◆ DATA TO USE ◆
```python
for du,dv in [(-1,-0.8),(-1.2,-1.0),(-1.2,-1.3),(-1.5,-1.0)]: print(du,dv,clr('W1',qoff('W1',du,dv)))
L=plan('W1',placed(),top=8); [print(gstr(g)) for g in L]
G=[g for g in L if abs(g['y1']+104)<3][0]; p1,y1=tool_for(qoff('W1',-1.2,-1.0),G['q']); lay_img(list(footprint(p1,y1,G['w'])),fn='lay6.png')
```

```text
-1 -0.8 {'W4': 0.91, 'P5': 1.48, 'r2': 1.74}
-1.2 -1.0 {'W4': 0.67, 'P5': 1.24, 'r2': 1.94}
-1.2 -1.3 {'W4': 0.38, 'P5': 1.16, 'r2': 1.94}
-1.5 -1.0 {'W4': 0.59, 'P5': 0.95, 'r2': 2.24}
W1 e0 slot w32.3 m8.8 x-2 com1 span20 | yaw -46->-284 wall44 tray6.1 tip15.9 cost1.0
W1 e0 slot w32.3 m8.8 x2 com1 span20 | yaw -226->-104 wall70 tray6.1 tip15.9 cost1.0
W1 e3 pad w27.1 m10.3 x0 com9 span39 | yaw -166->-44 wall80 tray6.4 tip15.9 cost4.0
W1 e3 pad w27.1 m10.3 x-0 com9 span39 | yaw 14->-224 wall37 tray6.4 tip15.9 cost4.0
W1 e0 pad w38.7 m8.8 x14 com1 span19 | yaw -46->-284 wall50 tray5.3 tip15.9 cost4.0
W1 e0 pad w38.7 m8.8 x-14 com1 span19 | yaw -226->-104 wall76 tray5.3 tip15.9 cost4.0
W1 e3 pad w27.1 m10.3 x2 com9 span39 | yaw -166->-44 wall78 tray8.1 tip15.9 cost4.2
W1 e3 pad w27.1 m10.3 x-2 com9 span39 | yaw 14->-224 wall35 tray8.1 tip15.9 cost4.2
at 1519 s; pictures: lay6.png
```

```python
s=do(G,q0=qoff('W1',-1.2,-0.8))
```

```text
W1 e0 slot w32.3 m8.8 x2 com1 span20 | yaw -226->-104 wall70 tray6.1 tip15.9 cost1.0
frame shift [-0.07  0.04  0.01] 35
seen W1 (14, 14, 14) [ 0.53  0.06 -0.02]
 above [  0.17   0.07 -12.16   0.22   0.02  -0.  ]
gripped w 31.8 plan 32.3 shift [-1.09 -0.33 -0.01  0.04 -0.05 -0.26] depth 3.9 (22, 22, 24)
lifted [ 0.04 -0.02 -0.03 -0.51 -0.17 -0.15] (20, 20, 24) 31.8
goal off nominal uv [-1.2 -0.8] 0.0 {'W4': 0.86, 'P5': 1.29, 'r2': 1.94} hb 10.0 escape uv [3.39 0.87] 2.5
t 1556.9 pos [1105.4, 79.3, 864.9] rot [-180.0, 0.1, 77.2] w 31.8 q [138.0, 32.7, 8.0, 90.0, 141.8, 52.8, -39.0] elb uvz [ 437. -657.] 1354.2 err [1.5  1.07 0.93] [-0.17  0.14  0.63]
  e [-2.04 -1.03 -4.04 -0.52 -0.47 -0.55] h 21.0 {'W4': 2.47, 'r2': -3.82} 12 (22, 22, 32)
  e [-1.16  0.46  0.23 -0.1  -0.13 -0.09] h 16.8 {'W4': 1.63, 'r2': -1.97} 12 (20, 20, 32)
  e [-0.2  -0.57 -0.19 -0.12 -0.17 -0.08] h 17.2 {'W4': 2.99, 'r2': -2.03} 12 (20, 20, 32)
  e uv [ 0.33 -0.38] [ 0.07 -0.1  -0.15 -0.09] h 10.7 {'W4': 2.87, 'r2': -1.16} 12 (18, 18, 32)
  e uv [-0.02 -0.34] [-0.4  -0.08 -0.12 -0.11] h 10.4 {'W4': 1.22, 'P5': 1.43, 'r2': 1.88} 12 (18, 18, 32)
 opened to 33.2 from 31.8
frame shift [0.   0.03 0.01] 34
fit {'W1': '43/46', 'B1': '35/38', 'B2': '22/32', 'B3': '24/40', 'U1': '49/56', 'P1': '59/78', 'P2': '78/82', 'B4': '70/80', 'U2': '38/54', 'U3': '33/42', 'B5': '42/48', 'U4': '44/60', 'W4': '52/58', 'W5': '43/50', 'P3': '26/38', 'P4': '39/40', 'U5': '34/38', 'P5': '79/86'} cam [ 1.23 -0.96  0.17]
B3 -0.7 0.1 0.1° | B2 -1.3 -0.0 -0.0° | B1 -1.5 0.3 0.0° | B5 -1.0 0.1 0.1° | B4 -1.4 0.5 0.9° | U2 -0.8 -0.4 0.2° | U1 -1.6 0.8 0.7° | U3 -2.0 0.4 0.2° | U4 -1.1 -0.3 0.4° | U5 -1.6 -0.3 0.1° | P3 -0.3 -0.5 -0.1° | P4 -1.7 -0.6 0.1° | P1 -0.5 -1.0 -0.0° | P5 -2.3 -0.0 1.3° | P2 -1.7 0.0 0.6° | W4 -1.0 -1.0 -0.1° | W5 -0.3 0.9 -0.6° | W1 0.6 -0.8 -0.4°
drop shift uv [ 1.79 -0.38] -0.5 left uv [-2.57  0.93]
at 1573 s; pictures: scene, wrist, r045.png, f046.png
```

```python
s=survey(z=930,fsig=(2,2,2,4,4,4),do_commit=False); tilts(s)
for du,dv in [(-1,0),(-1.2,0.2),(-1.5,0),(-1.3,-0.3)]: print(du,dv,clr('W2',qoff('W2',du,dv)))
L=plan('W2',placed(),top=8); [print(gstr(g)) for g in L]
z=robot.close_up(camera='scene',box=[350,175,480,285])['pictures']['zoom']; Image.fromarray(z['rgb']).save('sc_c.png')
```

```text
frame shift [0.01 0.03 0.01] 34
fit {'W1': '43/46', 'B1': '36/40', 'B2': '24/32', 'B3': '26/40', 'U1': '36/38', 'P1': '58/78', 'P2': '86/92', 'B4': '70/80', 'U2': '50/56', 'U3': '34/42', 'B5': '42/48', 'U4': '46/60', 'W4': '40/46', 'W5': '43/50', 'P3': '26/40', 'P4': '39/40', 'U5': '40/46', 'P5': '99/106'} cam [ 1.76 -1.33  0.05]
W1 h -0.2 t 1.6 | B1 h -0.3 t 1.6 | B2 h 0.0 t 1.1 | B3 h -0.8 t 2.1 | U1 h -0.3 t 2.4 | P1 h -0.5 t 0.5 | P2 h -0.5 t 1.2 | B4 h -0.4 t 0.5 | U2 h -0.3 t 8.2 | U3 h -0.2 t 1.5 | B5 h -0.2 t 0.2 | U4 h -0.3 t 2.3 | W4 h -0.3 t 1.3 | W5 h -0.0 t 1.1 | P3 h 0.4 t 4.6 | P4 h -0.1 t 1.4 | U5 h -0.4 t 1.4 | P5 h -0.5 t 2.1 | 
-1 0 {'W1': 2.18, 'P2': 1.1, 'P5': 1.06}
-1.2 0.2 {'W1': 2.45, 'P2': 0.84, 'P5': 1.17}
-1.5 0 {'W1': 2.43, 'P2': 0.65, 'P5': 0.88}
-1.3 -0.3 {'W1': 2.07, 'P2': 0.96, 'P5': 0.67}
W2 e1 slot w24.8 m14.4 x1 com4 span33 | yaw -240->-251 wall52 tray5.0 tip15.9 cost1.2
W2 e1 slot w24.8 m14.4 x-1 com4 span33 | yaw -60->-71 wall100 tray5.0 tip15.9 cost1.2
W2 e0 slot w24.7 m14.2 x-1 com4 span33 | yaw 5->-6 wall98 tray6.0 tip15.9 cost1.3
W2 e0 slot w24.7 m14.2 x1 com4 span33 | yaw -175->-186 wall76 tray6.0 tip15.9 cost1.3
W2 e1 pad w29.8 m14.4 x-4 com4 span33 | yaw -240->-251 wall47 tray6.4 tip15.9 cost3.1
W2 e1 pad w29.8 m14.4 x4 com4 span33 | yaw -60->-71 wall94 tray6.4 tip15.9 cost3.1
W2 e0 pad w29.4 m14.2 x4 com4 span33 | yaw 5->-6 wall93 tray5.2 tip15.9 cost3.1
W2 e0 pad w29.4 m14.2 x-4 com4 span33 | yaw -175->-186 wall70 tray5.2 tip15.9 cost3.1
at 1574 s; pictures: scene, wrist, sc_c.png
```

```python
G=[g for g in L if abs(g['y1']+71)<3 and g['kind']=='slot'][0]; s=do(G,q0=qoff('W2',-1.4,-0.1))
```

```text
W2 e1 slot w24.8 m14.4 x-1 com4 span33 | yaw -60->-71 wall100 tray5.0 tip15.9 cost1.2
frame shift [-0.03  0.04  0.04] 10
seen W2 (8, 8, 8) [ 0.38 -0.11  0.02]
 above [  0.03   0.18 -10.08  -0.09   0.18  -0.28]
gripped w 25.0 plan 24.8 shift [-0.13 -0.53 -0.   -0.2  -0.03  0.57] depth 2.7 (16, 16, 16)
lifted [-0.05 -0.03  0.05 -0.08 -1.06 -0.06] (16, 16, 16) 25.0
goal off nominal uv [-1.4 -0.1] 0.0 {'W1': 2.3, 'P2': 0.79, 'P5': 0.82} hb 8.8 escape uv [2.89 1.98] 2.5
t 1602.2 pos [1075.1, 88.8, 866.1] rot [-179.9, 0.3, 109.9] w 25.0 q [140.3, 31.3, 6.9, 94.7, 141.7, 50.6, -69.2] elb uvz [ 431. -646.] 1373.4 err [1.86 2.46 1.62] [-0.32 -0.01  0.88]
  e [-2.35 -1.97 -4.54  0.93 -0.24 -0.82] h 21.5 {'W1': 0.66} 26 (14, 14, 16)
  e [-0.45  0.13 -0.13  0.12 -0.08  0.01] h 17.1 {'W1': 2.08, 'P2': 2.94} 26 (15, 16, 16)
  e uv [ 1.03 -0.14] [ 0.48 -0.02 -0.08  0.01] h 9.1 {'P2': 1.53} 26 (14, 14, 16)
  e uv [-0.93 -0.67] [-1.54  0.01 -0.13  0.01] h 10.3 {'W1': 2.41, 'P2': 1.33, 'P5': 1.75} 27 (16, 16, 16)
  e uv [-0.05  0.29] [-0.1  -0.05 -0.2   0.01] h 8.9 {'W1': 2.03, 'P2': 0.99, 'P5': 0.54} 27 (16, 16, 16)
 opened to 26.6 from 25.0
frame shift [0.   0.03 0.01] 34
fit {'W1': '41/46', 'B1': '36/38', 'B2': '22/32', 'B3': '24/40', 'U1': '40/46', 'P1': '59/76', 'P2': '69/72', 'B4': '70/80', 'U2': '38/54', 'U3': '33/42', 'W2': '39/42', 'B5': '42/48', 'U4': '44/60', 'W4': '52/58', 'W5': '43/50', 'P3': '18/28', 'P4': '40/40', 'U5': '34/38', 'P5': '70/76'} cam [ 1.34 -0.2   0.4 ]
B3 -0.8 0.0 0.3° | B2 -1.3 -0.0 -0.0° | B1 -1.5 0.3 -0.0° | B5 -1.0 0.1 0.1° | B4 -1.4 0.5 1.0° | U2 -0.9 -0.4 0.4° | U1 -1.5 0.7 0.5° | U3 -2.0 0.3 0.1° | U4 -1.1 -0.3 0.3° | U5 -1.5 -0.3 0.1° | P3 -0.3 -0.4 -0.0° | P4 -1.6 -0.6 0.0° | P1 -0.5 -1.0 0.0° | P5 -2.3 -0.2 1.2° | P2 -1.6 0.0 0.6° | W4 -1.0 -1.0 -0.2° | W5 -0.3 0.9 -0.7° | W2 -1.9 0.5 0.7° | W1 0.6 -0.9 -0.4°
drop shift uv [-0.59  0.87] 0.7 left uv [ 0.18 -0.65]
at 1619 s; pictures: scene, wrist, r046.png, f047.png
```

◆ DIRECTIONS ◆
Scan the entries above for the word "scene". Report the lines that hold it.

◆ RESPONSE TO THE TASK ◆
at 1573 s; pictures: scene, wrist, r045.png, f046.png
z=robot.close_up(camera='scene',box=[350,175,480,285])['pictures']['zoom']; Image.fromarray(z['rgb']).save('sc_c.png')
at 1574 s; pictures: scene, wrist, sc_c.png
at 1619 s; pictures: scene, wrist, r046.png, f047.png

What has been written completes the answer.